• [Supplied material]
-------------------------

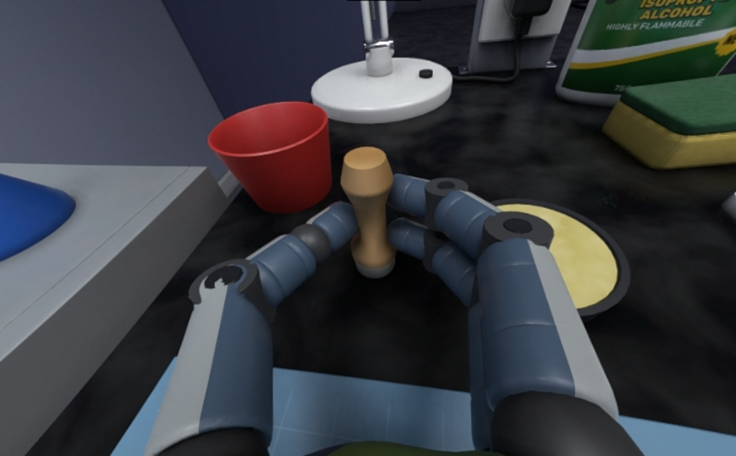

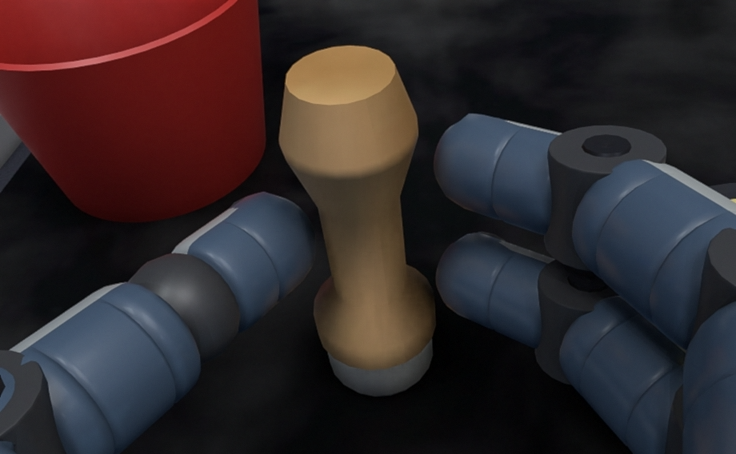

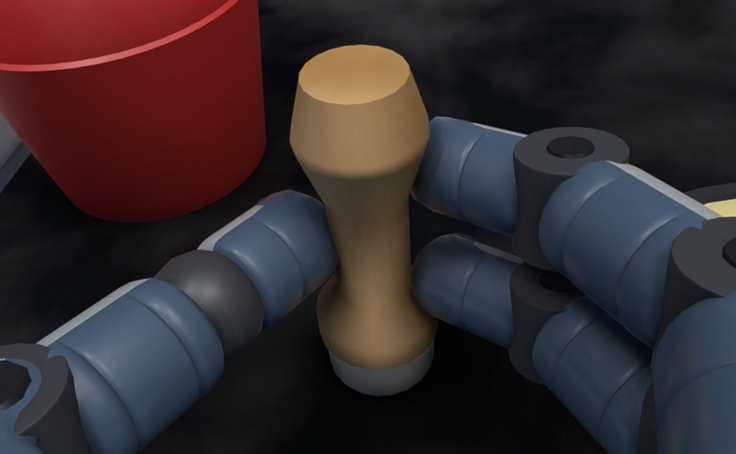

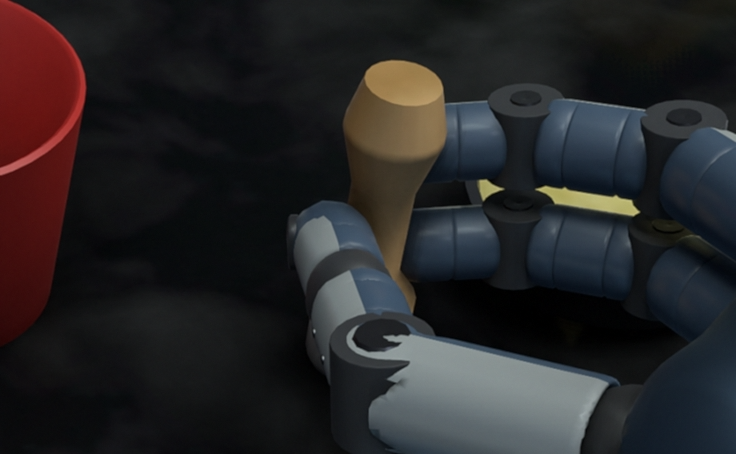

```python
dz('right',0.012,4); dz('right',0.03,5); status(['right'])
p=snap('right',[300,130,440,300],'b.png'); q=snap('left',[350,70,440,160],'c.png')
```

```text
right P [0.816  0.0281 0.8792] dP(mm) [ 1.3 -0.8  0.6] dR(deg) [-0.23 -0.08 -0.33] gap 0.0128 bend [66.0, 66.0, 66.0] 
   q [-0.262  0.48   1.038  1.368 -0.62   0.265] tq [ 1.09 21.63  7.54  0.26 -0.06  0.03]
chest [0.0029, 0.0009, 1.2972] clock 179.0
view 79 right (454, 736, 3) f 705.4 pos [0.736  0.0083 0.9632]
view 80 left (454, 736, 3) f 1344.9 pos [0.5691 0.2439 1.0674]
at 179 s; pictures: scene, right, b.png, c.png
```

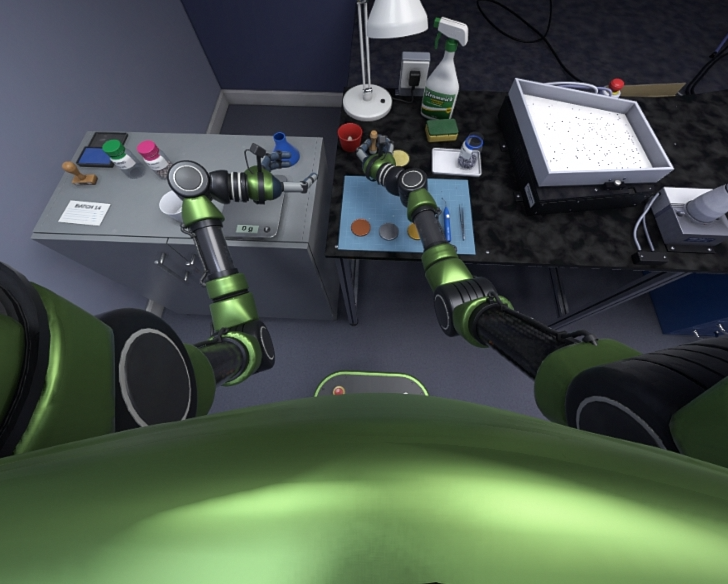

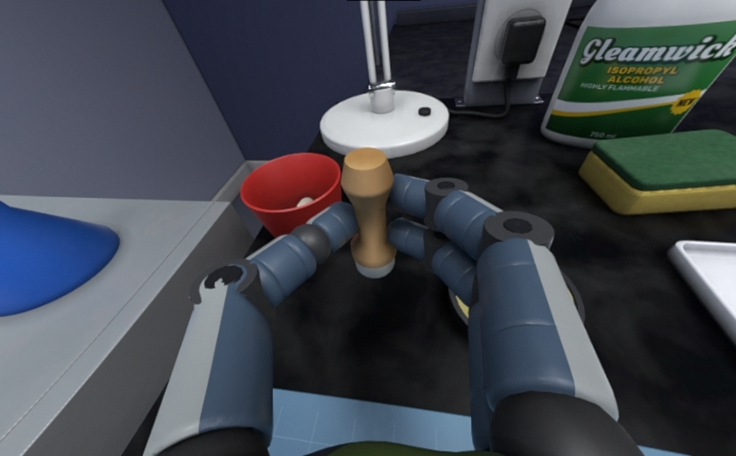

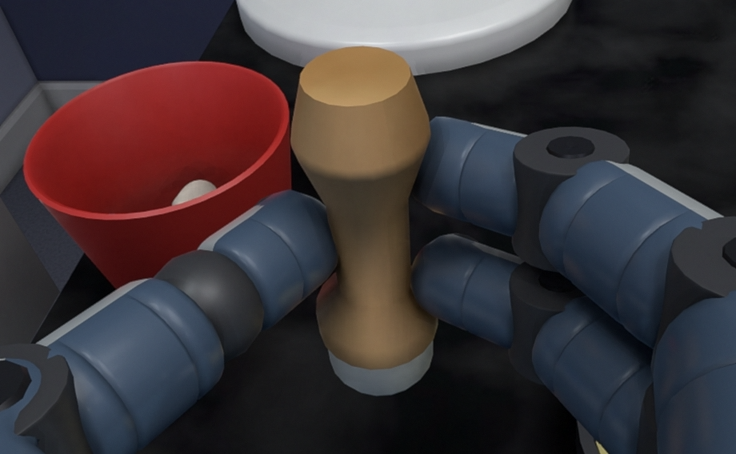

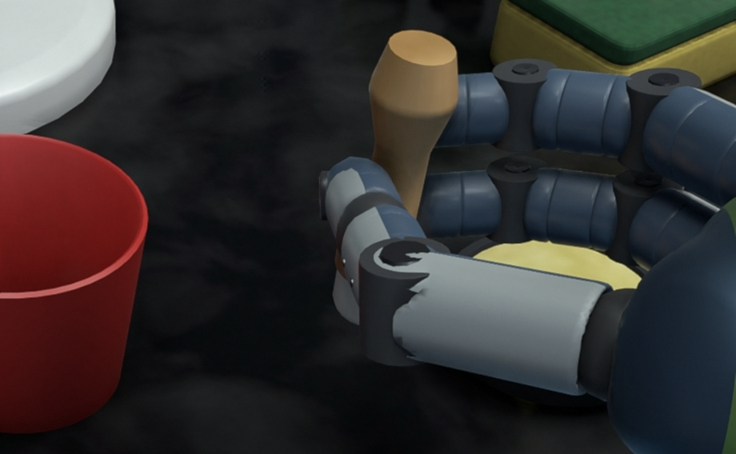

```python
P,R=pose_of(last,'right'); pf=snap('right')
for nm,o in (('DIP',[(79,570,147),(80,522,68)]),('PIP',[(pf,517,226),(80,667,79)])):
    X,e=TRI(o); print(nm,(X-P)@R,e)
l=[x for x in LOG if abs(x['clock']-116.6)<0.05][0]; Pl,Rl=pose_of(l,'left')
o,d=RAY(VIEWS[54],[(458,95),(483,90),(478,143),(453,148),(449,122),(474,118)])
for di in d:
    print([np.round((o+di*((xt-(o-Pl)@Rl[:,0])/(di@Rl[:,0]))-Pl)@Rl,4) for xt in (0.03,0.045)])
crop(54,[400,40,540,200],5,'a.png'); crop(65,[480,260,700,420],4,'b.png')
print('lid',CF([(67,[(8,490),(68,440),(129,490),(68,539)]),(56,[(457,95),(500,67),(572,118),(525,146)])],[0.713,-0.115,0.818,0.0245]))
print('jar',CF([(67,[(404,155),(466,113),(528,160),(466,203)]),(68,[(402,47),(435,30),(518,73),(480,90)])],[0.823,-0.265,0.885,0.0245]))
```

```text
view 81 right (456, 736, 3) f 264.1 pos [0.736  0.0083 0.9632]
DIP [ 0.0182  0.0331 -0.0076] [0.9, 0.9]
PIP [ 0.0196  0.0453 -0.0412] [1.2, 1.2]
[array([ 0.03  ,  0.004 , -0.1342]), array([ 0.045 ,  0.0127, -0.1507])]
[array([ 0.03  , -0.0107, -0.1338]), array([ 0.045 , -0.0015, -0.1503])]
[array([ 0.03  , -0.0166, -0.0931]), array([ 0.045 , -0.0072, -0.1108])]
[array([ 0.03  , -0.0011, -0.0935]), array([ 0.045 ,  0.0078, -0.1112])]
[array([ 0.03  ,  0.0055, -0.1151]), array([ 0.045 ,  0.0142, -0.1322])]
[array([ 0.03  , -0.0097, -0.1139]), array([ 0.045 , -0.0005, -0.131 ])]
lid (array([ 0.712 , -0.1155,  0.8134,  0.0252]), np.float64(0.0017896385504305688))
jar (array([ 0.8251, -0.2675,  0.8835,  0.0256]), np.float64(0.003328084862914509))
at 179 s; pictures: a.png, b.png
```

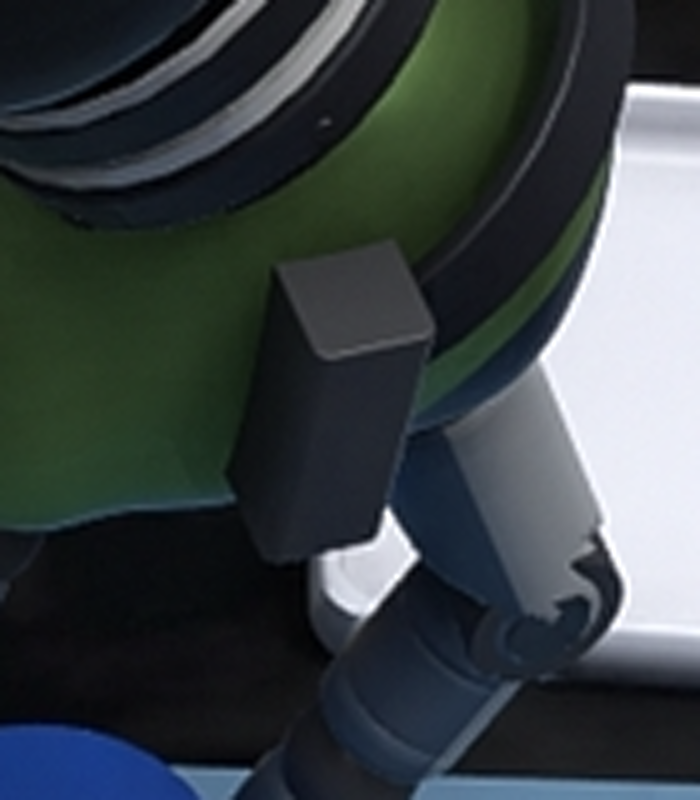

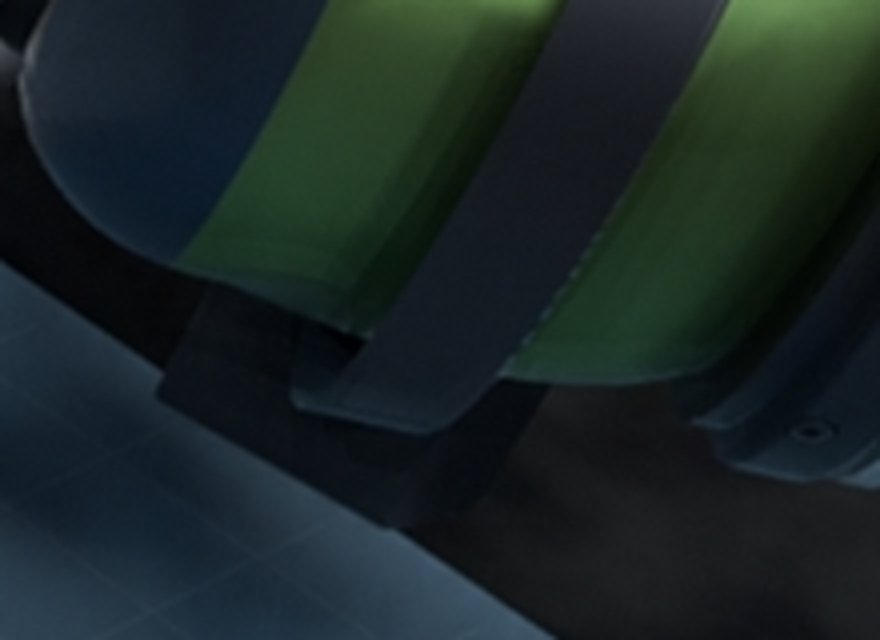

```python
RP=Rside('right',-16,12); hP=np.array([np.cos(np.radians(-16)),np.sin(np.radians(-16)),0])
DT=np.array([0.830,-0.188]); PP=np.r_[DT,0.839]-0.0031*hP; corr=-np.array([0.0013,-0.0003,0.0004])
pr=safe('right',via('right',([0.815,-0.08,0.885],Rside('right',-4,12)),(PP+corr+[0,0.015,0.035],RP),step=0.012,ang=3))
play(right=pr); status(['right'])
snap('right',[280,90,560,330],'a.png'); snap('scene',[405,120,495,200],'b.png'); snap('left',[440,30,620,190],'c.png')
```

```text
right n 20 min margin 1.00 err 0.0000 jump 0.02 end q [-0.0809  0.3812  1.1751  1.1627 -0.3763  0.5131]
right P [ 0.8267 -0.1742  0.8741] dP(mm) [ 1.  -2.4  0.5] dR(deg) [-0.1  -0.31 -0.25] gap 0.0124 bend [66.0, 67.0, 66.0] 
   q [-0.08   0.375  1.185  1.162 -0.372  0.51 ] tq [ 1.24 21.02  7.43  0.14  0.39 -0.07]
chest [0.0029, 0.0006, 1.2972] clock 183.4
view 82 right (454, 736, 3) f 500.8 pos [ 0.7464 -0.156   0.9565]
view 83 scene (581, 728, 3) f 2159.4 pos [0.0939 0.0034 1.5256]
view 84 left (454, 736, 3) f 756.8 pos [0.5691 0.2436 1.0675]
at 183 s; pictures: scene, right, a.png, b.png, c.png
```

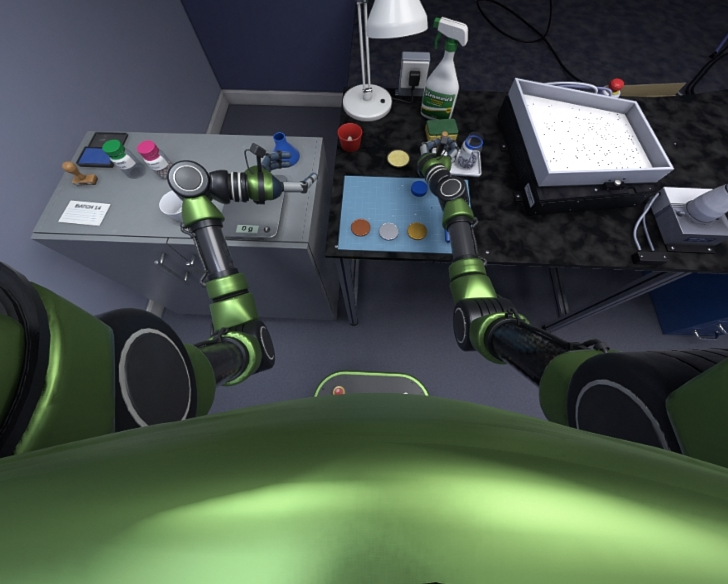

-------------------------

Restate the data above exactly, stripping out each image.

```python
dz('right',0.012,4); dz('right',0.03,5); status(['right'])
p=snap('right',[300,130,440,300],'b.png'); q=snap('left',[350,70,440,160],'c.png')
```

```text
right P [0.816  0.0281 0.8792] dP(mm) [ 1.3 -0.8  0.6] dR(deg) [-0.23 -0.08 -0.33] gap 0.0128 bend [66.0, 66.0, 66.0] 
   q [-0.262  0.48   1.038  1.368 -0.62   0.265] tq [ 1.09 21.63  7.54  0.26 -0.06  0.03]
chest [0.0029, 0.0009, 1.2972] clock 179.0
view 79 right (454, 736, 3) f 705.4 pos [0.736  0.0083 0.9632]
view 80 left (454, 736, 3) f 1344.9 pos [0.5691 0.2439 1.0674]
at 179 s; pictures: scene, right, b.png, c.png
```





```python
P,R=pose_of(last,'right'); pf=snap('right')
for nm,o in (('DIP',[(79,570,147),(80,522,68)]),('PIP',[(pf,517,226),(80,667,79)])):
    X,e=TRI(o); print(nm,(X-P)@R,e)
l=[x for x in LOG if abs(x['clock']-116.6)<0.05][0]; Pl,Rl=pose_of(l,'left')
o,d=RAY(VIEWS[54],[(458,95),(483,90),(478,143),(453,148),(449,122),(474,118)])
for di in d:
    print([np.round((o+di*((xt-(o-Pl)@Rl[:,0])/(di@Rl[:,0]))-Pl)@Rl,4) for xt in (0.03,0.045)])
crop(54,[400,40,540,200],5,'a.png'); crop(65,[480,260,700,420],4,'b.png')
print('lid',CF([(67,[(8,490),(68,440),(129,490),(68,539)]),(56,[(457,95),(500,67),(572,118),(525,146)])],[0.713,-0.115,0.818,0.0245]))
print('jar',CF([(67,[(404,155),(466,113),(528,160),(466,203)]),(68,[(402,47),(435,30),(518,73),(480,90)])],[0.823,-0.265,0.885,0.0245]))
```

```text
view 81 right (456, 736, 3) f 264.1 pos [0.736  0.0083 0.9632]
DIP [ 0.0182  0.0331 -0.0076] [0.9, 0.9]
PIP [ 0.0196  0.0453 -0.0412] [1.2, 1.2]
[array([ 0.03  ,  0.004 , -0.1342]), array([ 0.045 ,  0.0127, -0.1507])]
[array([ 0.03  , -0.0107, -0.1338]), array([ 0.045 , -0.0015, -0.1503])]
[array([ 0.03  , -0.0166, -0.0931]), array([ 0.045 , -0.0072, -0.1108])]
[array([ 0.03  , -0.0011, -0.0935]), array([ 0.045 ,  0.0078, -0.1112])]
[array([ 0.03  ,  0.0055, -0.1151]), array([ 0.045 ,  0.0142, -0.1322])]
[array([ 0.03  , -0.0097, -0.1139]), array([ 0.045 , -0.0005, -0.131 ])]
lid (array([ 0.712 , -0.1155,  0.8134,  0.0252]), np.float64(0.0017896385504305688))
jar (array([ 0.8251, -0.2675,  0.8835,  0.0256]), np.float64(0.003328084862914509))
at 179 s; pictures: a.png, b.png
```



```python
RP=Rside('right',-16,12); hP=np.array([np.cos(np.radians(-16)),np.sin(np.radians(-16)),0])
DT=np.array([0.830,-0.188]); PP=np.r_[DT,0.839]-0.0031*hP; corr=-np.array([0.0013,-0.0003,0.0004])
pr=safe('right',via('right',([0.815,-0.08,0.885],Rside('right',-4,12)),(PP+corr+[0,0.015,0.035],RP),step=0.012,ang=3))
play(right=pr); status(['right'])
snap('right',[280,90,560,330],'a.png'); snap('scene',[405,120,495,200],'b.png'); snap('left',[440,30,620,190],'c.png')
```

```text
right n 20 min margin 1.00 err 0.0000 jump 0.02 end q [-0.0809  0.3812  1.1751  1.1627 -0.3763  0.5131]
right P [ 0.8267 -0.1742  0.8741] dP(mm) [ 1.  -2.4  0.5] dR(deg) [-0.1  -0.31 -0.25] gap 0.0124 bend [66.0, 67.0, 66.0] 
   q [-0.08   0.375  1.185  1.162 -0.372  0.51 ] tq [ 1.24 21.02  7.43  0.14  0.39 -0.07]
chest [0.0029, 0.0006, 1.2972] clock 183.4
view 82 right (454, 736, 3) f 500.8 pos [ 0.7464 -0.156   0.9565]
view 83 scene (581, 728, 3) f 2159.4 pos [0.0939 0.0034 1.5256]
view 84 left (454, 736, 3) f 756.8 pos [0.5691 0.2436 1.0675]
at 183 s; pictures: scene, right, a.png, b.png, c.png
```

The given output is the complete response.